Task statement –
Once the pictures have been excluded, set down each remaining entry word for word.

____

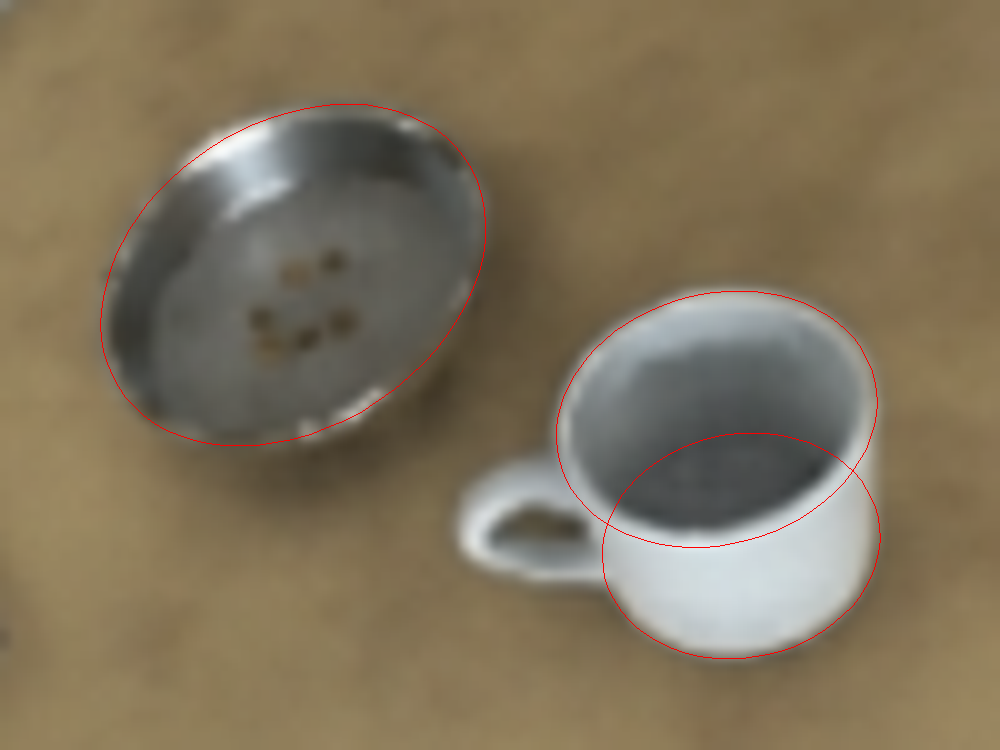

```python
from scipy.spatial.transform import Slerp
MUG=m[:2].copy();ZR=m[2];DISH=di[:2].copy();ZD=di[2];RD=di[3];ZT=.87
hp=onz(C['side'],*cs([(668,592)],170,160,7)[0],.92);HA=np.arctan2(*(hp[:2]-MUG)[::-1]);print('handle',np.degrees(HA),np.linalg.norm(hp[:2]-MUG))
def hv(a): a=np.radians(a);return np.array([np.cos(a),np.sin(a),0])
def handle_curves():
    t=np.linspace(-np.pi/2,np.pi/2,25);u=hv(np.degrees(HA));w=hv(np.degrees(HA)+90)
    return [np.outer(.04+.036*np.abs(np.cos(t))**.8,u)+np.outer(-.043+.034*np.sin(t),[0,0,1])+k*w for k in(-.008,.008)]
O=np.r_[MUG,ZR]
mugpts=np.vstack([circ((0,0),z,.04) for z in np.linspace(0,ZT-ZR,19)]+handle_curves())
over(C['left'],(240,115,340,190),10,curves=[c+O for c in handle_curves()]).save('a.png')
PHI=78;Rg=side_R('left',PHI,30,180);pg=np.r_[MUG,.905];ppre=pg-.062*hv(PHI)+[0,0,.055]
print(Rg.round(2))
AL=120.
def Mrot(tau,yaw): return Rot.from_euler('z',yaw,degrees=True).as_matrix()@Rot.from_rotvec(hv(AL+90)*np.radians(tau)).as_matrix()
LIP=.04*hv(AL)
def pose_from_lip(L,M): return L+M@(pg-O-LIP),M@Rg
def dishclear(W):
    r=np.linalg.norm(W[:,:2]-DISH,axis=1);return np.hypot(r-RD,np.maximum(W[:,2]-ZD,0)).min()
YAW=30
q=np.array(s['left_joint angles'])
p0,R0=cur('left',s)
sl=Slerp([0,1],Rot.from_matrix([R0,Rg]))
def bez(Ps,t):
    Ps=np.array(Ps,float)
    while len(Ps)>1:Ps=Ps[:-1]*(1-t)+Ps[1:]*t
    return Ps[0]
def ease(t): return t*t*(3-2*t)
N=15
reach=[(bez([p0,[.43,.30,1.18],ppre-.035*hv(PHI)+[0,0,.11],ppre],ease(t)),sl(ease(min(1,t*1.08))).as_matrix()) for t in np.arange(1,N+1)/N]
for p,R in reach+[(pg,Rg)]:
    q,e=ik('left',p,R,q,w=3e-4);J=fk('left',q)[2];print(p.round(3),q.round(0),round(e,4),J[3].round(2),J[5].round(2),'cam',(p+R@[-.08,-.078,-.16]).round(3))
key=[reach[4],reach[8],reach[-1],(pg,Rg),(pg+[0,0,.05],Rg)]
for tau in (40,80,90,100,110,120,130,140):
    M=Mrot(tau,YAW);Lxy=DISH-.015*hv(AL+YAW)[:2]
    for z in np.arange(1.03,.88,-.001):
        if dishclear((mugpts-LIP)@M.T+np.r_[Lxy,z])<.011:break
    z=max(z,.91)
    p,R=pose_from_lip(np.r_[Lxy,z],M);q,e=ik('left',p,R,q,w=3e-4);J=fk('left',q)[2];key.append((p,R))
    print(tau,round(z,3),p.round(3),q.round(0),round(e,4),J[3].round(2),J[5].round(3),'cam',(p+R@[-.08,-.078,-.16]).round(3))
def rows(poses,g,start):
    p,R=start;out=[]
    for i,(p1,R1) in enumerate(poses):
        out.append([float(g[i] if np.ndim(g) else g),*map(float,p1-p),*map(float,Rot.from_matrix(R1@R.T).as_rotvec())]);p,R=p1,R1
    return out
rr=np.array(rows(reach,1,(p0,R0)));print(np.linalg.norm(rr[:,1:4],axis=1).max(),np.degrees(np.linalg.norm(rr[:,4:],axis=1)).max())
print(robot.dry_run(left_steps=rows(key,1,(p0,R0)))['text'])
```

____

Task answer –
```python
from scipy.spatial.transform import Slerp
MUG=m[:2].copy();ZR=m[2];DISH=di[:2].copy();ZD=di[2];RD=di[3];ZT=.87
hp=onz(C['side'],*cs([(668,592)],170,160,7)[0],.92);HA=np.arctan2(*(hp[:2]-MUG)[::-1]);print('handle',np.degrees(HA),np.linalg.norm(hp[:2]-MUG))
def hv(a): a=np.radians(a);return np.array([np.cos(a),np.sin(a),0])
def handle_curves():
    t=np.linspace(-np.pi/2,np.pi/2,25);u=hv(np.degrees(HA));w=hv(np.degrees(HA)+90)
    return [np.outer(.04+.036*np.abs(np.cos(t))**.8,u)+np.outer(-.043+.034*np.sin(t),[0,0,1])+k*w for k in(-.008,.008)]
O=np.r_[MUG,ZR]
mugpts=np.vstack([circ((0,0),z,.04) for z in np.linspace(0,ZT-ZR,19)]+handle_curves())
over(C['left'],(240,115,340,190),10,curves=[c+O for c in handle_curves()]).save('a.png')
PHI=78;Rg=side_R('left',PHI,30,180);pg=np.r_[MUG,.905];ppre=pg-.062*hv(PHI)+[0,0,.055]
print(Rg.round(2))
AL=120.
def Mrot(tau,yaw): return Rot.from_euler('z',yaw,degrees=True).as_matrix()@Rot.from_rotvec(hv(AL+90)*np.radians(tau)).as_matrix()
LIP=.04*hv(AL)
def pose_from_lip(L,M): return L+M@(pg-O-LIP),M@Rg
def dishclear(W):
    r=np.linalg.norm(W[:,:2]-DISH,axis=1);return np.hypot(r-RD,np.maximum(W[:,2]-ZD,0)).min()
YAW=30
q=np.array(s['left_joint angles'])
p0,R0=cur('left',s)
sl=Slerp([0,1],Rot.from_matrix([R0,Rg]))
def bez(Ps,t):
    Ps=np.array(Ps,float)
    while len(Ps)>1:Ps=Ps[:-1]*(1-t)+Ps[1:]*t
    return Ps[0]
def ease(t): return t*t*(3-2*t)
N=15
reach=[(bez([p0,[.43,.30,1.18],ppre-.035*hv(PHI)+[0,0,.11],ppre],ease(t)),sl(ease(min(1,t*1.08))).as_matrix()) for t in np.arange(1,N+1)/N]
for p,R in reach+[(pg,Rg)]:
    q,e=ik('left',p,R,q,w=3e-4);J=fk('left',q)[2];print(p.round(3),q.round(0),round(e,4),J[3].round(2),J[5].round(2),'cam',(p+R@[-.08,-.078,-.16]).round(3))
key=[reach[4],reach[8],reach[-1],(pg,Rg),(pg+[0,0,.05],Rg)]
for tau in (40,80,90,100,110,120,130,140):
    M=Mrot(tau,YAW);Lxy=DISH-.015*hv(AL+YAW)[:2]
    for z in np.arange(1.03,.88,-.001):
        if dishclear((mugpts-LIP)@M.T+np.r_[Lxy,z])<.011:break
    z=max(z,.91)
    p,R=pose_from_lip(np.r_[Lxy,z],M);q,e=ik('left',p,R,q,w=3e-4);J=fk('left',q)[2];key.append((p,R))
    print(tau,round(z,3),p.round(3),q.round(0),round(e,4),J[3].round(2),J[5].round(3),'cam',(p+R@[-.08,-.078,-.16]).round(3))
def rows(poses,g,start):
    p,R=start;out=[]
    for i,(p1,R1) in enumerate(poses):
        out.append([float(g[i] if np.ndim(g) else g),*map(float,p1-p),*map(float,Rot.from_matrix(R1@R.T).as_rotvec())]);p,R=p1,R1
    return out
rr=np.array(rows(reach,1,(p0,R0)));print(np.linalg.norm(rr[:,1:4],axis=1).max(),np.degrees(np.linalg.norm(rr[:,4:],axis=1)).max())
print(robot.dry_run(left_steps=rows(key,1,(p0,R0)))['text'])
```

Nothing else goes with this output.